В полосе света, проникшего в темный блиндаж разведчиков через окошечко двери, мелькнул небольшой сверток бумаг с обгоревшими клочками. На столе, возле потухшей лампы, показалась рука Кости. Ища на ощупь спички, чтобы снова зажечь лампу, он будто не замечал, что в блиндаж вошел Зернов.
— Костя, это ты?! — спросил бронебойщик дрожащим от волнения голосом.
— Я, здравствуйте, — спокойно ответил Костя.
В этот блиндаж он пришел с разведчиками всего лишь три часа назад. Они нашли его в подвале разбитой школы.
Усталый, голодный Костя, к удивлению разведчиков, готов был еще на день остаться там. Он был неузнаваем: лицо, руки — в саже, фуфайка и брюки — в пепле, за пазухой, под ремнем, за гимнастеркой, в кармане — какие-то свертки бумаг.
Разведчики не могли добиться от него, что он искал и что нашел.
— Не говорите, никому не говорите про меня. Скажите, встретились, и все. — Это единственное, о чем просил Костя разведчиков, намекая, что если они выдадут его, то он сбежит от них. Разведчики дали слово молчать, так и не поняв Костиной тайны.
Здесь, в блиндаже, Костя съел размоченную галету и выпил полкружки чаю с сахаром. Он хотел есть, но разведчики пока не давали. Вскоре усталость и сон свалили его.
Костя и во сне видел то, что было наяву. Проснувшись, он сразу же ощупал себя. Все, что было спрятано в карманах, под гимнастеркой, осталось на месте. «Молодцы разведчики, слово сдержали, ничего не тронули.

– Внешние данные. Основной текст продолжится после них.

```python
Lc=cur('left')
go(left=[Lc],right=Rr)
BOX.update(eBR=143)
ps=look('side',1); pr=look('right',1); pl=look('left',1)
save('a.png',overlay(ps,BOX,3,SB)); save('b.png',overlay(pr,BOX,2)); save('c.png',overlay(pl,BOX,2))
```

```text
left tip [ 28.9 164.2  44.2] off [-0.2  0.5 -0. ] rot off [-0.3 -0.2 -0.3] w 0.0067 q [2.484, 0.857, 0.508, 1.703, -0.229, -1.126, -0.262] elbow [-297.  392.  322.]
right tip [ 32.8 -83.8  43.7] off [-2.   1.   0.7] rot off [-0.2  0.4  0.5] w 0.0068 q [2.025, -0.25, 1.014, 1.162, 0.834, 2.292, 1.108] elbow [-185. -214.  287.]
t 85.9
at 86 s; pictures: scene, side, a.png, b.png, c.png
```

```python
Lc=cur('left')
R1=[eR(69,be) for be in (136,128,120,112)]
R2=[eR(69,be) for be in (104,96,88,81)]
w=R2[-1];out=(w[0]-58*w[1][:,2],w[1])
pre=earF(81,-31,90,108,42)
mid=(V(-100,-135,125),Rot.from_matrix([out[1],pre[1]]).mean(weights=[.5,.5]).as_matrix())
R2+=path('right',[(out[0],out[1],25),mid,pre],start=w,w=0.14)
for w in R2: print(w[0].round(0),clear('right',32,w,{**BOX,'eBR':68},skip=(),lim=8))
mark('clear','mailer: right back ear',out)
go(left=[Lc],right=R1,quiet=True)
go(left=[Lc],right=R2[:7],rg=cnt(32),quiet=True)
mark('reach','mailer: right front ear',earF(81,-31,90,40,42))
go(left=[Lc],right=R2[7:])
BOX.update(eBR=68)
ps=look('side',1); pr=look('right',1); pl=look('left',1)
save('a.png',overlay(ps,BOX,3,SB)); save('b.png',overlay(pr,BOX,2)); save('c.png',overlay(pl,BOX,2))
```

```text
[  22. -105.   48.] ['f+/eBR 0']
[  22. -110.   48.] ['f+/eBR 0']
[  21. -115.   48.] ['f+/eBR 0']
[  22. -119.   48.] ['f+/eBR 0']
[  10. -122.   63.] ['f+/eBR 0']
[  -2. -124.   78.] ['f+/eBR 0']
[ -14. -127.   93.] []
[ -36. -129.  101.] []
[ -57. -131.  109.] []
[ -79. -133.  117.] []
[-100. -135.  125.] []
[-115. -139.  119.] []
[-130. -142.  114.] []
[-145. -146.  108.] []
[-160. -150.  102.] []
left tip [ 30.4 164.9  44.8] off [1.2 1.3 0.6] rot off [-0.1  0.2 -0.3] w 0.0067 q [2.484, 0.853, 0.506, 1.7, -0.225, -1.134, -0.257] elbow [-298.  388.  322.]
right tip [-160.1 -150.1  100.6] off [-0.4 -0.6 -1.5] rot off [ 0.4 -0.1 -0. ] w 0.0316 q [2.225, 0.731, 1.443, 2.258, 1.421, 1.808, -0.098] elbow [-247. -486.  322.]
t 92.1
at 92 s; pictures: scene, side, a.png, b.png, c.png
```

Может, сейчас приступить к делу? Никого нет, тихо, тепло…»
Мигающий огонек самодельной лампы, удобный для работы уголок с такой же тумбочкой, какая была у Кости дома, на Тургеневской, мягкое кресло, принесенное разведчиками из конторы завода, манили его к себе.
Теперь для Кости каждая минута была дорога. Присев к столу, он жадно принялся разбирать и просматривать листы знакомого свертка бумаг. И тут как назло погас огонь.
— Тьфу, растяпа, как неосторожно перевернул листок! — прошептал Костя, ища спички.
И в это время вошел Зернов.
Костя не знал, как ему вести себя сейчас с Зерновым, ведь даже другу он пока не мог рассказать о том, чего решил добиться. «Сделаю, тогда скажу и покажу», — твердо решил он, оказавшись на руках у Зернова, который целовал и прижимал его к себе, как родного.